You can reduce the impact of retrieving a new Session object for each thread by reusing the Session for a given object. As described in Chapter 6 and Chapter 9, a Session is not sharable across threads. The code in Listing 12.3 shows a Hibernate-recommended mechanism for maintaining a per-thread Session variable. The real work of this code is done in the java.lang.ThreadLocal class, which simplifies the use of a per-thread variable.

Listing 12.3. THReadLocal Example
import net.sf.hibernate.*;
import net.sf.hibernate.cfg.*;

public class HibernateUtil {

    private static final SessionFactory sessionFactory;

    static {
        try {
            sessionFactory =
                  new Configuration().configure()
                         .buildSessionFactory();
        } catch (HibernateException ex) {
            throw new RuntimeException(
                  "Exception building SessionFactory: "
                        + ex.getMessage(), ex);
        }
    }

    public static final java.lang.ThreadLocal
      session = new java.lang.
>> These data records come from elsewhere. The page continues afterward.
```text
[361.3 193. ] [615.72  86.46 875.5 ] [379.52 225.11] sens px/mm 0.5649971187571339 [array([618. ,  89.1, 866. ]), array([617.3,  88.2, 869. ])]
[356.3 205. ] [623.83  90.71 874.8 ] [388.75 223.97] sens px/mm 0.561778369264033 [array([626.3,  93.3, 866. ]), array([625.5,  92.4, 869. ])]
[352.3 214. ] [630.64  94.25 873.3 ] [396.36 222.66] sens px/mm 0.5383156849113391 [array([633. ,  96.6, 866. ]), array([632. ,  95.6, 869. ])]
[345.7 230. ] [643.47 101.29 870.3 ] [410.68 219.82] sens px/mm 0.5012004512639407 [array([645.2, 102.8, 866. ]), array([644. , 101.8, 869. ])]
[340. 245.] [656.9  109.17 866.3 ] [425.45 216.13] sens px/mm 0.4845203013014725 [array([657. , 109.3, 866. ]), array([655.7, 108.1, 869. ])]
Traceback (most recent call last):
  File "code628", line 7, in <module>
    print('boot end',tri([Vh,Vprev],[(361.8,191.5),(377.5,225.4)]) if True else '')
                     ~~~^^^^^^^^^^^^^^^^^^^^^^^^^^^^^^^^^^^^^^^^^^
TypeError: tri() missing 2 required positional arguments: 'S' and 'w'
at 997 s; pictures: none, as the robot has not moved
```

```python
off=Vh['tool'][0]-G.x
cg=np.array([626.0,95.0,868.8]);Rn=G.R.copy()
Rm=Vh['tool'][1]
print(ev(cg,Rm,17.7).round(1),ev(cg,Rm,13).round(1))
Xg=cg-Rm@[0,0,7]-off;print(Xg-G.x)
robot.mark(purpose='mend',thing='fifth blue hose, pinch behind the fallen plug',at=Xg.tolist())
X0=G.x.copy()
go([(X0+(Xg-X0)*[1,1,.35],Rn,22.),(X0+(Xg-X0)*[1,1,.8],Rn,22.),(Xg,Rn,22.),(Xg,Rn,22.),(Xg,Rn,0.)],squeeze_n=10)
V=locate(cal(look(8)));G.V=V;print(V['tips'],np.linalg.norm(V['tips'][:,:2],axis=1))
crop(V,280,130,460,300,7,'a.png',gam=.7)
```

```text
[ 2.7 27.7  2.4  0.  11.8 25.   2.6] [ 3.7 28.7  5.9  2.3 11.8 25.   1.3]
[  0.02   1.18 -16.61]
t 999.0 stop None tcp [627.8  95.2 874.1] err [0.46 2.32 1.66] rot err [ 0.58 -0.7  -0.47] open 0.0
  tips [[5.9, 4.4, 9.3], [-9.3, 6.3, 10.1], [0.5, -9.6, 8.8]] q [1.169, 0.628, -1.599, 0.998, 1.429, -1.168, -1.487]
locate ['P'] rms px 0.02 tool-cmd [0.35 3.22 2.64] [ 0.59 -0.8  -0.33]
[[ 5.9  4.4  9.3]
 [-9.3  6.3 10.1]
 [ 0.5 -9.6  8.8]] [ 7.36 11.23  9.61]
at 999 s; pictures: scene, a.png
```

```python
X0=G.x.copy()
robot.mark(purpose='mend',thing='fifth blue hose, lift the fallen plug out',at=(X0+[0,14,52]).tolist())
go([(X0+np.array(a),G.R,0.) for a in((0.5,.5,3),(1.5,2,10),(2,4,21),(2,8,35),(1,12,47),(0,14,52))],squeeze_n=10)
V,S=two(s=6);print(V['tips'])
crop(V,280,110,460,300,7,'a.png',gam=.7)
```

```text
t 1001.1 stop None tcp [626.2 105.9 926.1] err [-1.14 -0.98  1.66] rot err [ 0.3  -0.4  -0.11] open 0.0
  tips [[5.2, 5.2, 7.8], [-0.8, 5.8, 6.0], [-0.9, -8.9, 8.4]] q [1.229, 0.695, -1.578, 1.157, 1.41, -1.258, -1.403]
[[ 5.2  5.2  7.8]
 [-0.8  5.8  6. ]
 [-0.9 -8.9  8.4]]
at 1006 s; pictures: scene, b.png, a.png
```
ThreadLocal();

    public static Session currentSession() throws
    HibernateException {
        Session s = (Session) session.get();
        // Open a new Session, if this Thread has none yet
        if (s == null) {
            s = sessionFactory.openSession();
            session.set(s);
        }
        return s;
    }

    public static void discardSession() throws
    HibernateException {
        Session s = (Session) session.get();
        session.set(null);
        if (s != null)
            s.close();
    }
}

With luck, you should already have your Session management contained in a specific class with a static method, as shown in Chapter 2. The biggest difficulty with the pattern shown in Listing 12.3 is that a Session object can be rendered into an untenable state if a transaction-related exception is shown (Hibernate explicitly does not allow reuse of a Session object in this situation). This is why an additional discardSession() method is shown above; you need to ensure that the Session object is discarded if your application throws a transaction-related exception, as shown in the discardSession() method.